The Convention is a treaty subscribed to by the United States. “As a treaty adhered to by the United States, [the Convention] is the supreme law of the land and trumps local law when it applies.” Commercial Union Ins. Co. v. Alitalia Airlines, S.p.A., 347 F.3d 448, 456 (2d Cir.2003) (citing U.S. Const. art. II, § 2 and art. VI). The Convention applies “to all international transportation of persons, baggage, or cargo performed by aircraft *242 for reward.” Convention, art. 1(1). If air travel constitutes international transportation as defined by the Convention, then “the Convention applies to [the] transportation and its provisions control the rights of the parties.” In re Air Disaster at Lockerbie, Scotland, 928 F.2d 1267, 1274 (2d Cir.1991). The purpose of the Convention was to create “the uniform regulation of international air carrier liability.” El Al Israel Airlines v. Tseng, 525 U.S. 155, 161, 119 S.Ct. 662, 142 L.Ed.2d 576 (1999).
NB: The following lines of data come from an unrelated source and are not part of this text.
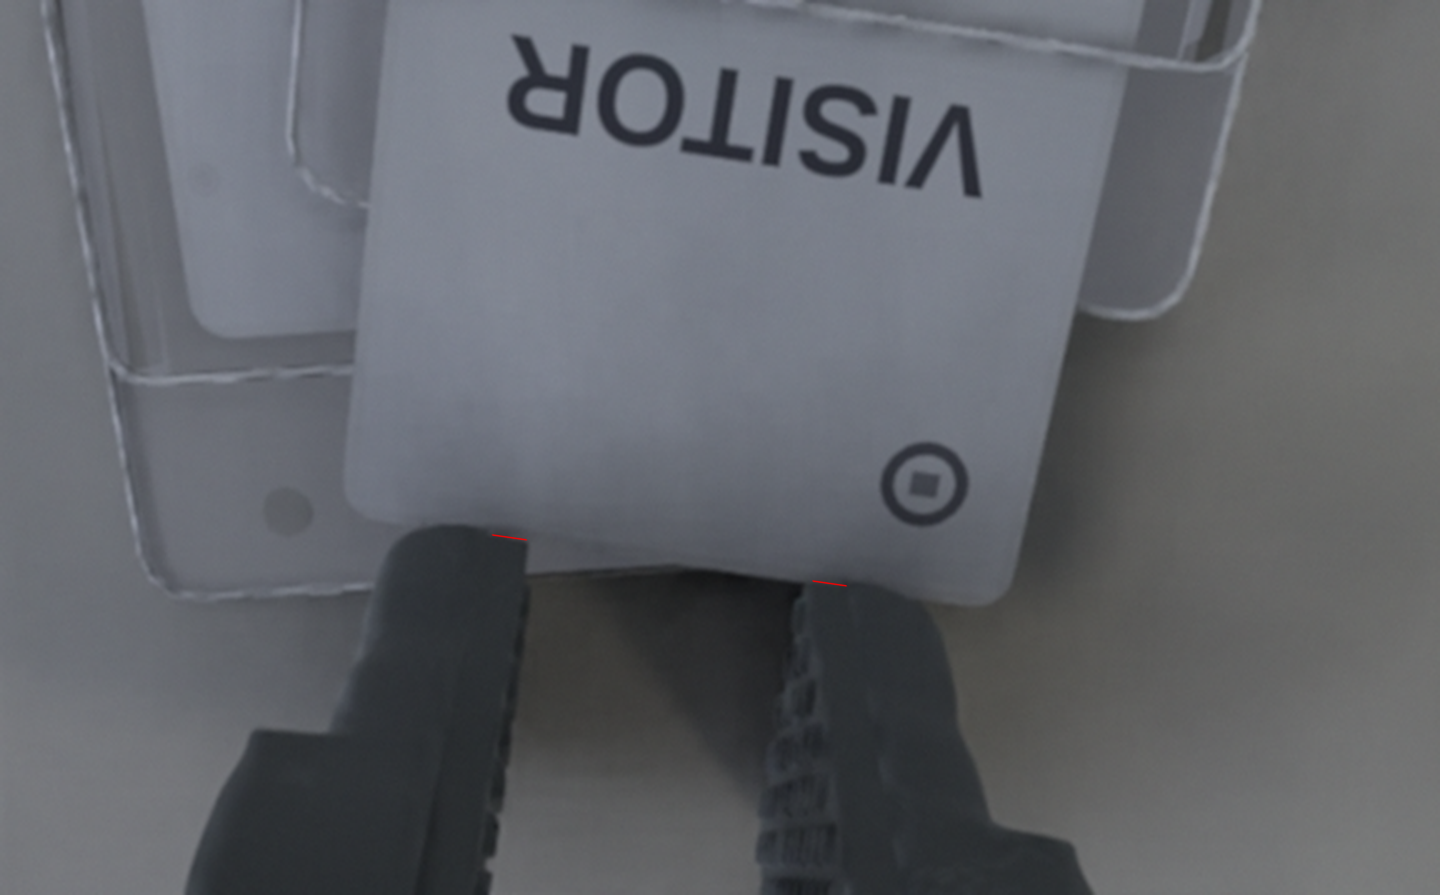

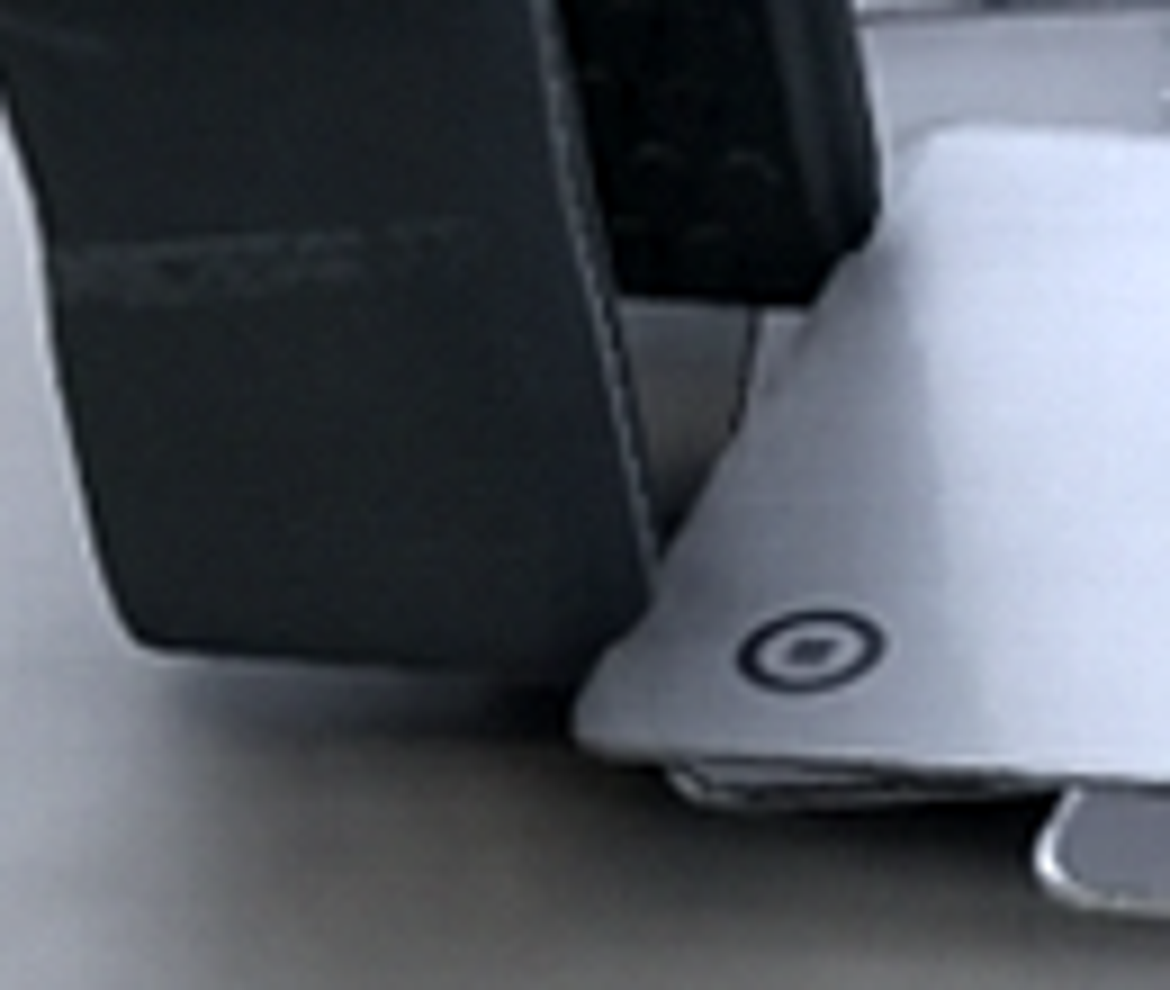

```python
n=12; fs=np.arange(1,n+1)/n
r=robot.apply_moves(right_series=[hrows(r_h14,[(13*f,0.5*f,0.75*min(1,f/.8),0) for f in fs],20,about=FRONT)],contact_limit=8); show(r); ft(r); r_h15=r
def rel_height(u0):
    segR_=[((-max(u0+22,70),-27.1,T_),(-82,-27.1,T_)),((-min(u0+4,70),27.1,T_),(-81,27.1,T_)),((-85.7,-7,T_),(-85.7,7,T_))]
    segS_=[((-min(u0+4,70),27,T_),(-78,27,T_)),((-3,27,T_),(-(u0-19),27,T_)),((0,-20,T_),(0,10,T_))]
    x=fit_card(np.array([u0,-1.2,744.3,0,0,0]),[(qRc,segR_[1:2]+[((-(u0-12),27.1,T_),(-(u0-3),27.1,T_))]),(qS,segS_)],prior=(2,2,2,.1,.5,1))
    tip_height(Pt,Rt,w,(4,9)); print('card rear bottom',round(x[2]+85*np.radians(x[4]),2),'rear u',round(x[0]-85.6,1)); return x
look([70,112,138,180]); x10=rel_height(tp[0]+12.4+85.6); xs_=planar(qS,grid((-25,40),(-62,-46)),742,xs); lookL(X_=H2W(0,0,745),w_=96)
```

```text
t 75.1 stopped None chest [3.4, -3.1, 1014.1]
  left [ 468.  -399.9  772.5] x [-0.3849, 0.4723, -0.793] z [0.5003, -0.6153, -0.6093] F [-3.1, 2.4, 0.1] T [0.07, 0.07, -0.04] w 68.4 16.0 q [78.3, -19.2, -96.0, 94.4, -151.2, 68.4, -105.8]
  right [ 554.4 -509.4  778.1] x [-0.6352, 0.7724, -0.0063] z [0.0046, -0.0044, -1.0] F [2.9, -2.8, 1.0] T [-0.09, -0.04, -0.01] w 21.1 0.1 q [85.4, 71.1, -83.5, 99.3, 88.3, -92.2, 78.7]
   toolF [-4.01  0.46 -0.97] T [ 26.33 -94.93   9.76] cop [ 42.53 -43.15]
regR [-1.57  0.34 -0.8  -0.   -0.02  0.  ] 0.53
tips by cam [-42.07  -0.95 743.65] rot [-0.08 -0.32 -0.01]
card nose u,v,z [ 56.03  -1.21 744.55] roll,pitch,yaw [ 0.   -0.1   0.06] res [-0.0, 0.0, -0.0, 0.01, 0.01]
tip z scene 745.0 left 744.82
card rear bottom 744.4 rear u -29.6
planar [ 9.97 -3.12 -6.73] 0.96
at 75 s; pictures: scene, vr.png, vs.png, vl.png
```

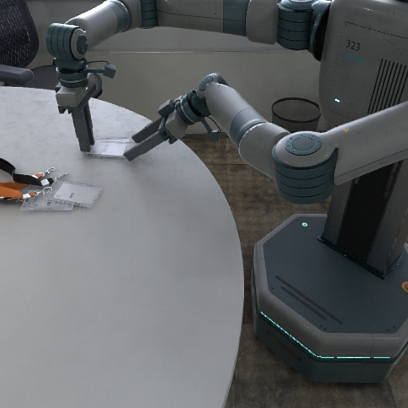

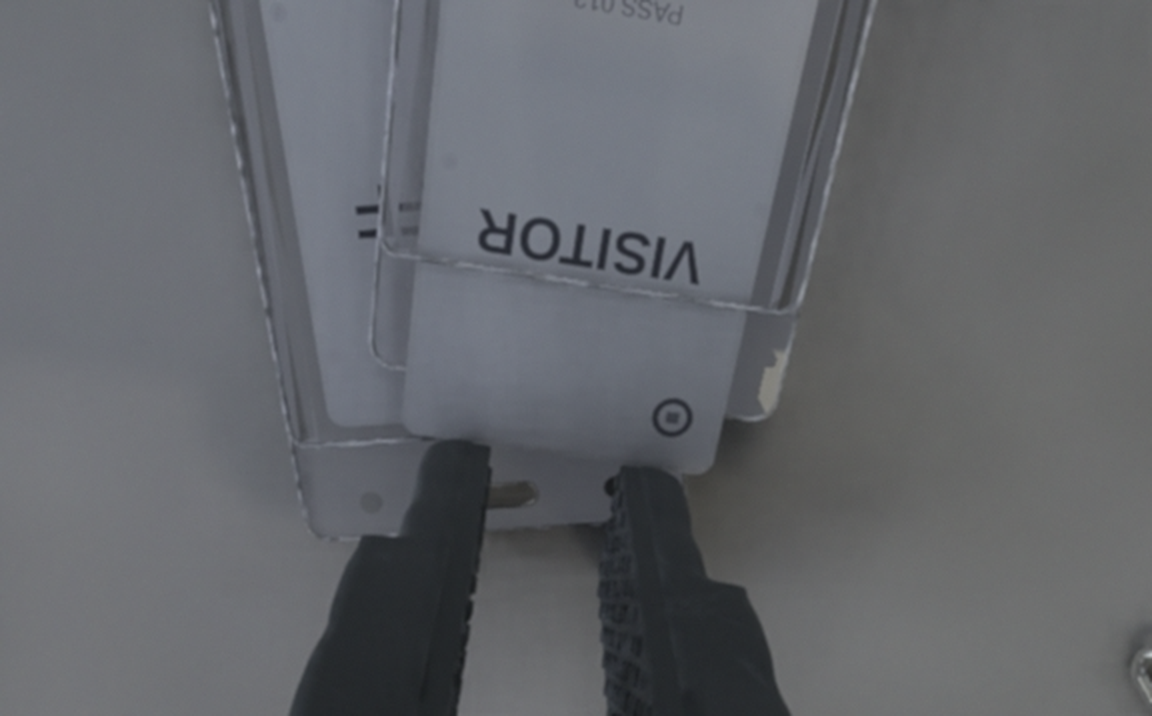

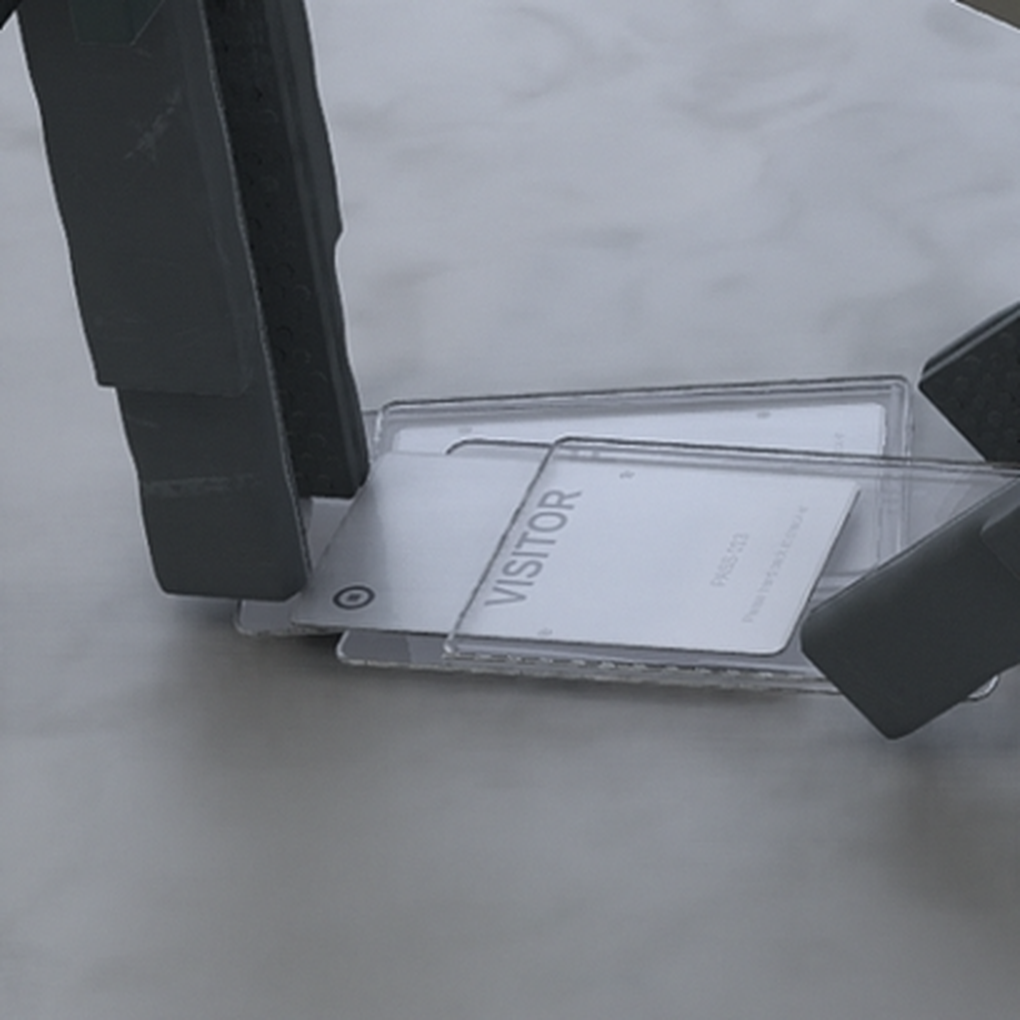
Article 28(i) of the Convention specifies that actions against the carrier arising out of international transportation must be brought in one of four fora: “1) where the carrier is domiciled; 2) where the carrier has its principal place of business; 3) where the contract of transportation was made; or 4) the place where the transportation was to end.” Klos v. Polskie Linie Lotnicze, 133 F.3d 164, 167 (2d Cir.1997) (citing the Convention). If none of these fora is the United States, federal courts will lack jurisdiction.

II. The Claims of the Estates of the Egyptian Passengers Against EgyptAir

The estates of the two Egyptian passengers which have sued EgyptAir do not come within the embrace of any of the four Article 28 fora: EgyptAir is neither domiciled, nor does it have its principal place of business, in the United States; the contract of transportation for these passengers was made in Egypt, and the place where transportation was to end for these passengers was Egypt. Accordingly, the Court does not have subject matter jurisdiction over these claims; indeed, plaintiffs’ counsel has not submitted opposition papers. 3

III. The Claims of Boeing and Parker Hannifin

The suits brought by the Egyptian, Canadian and Syrian plaintiffs against Boeing and Parker Hannifin triggered Boeing’s and Parker Hannifin’s contribution and indemnity claims against Egyp-tAir. EgyptAir argues that because subject matter jurisdiction would not exist in the United States if these plaintiffs had sued EgyptAir, jurisdiction cannot exist over the contribution and indemnity claims because “[t]he carrier’s liability, if any, with respect to such contribution or indemnity claims is coextensive with, and cannot be different from, its liability with respect to the underlying passenger claim.” Memorandum of Law in Support of Defendant EgyptAir’s Motion to Dismiss for Lack of Subject Matter Jurisdiction Under Article 28 of the Warsaw Convention (“EgyptAir’s Memorandum”), at 9. EgyptAir reasons that permitting Boeing and Parker Hanni-fin to recover via contribution or indemnity against EgyptAir would allow recovery on the passenger claims to be indirectly imposed against EgyptAir in the United States, when such recovery could not be directly imposed. See Oral Argument Transcript, July 20, 2004, at 28.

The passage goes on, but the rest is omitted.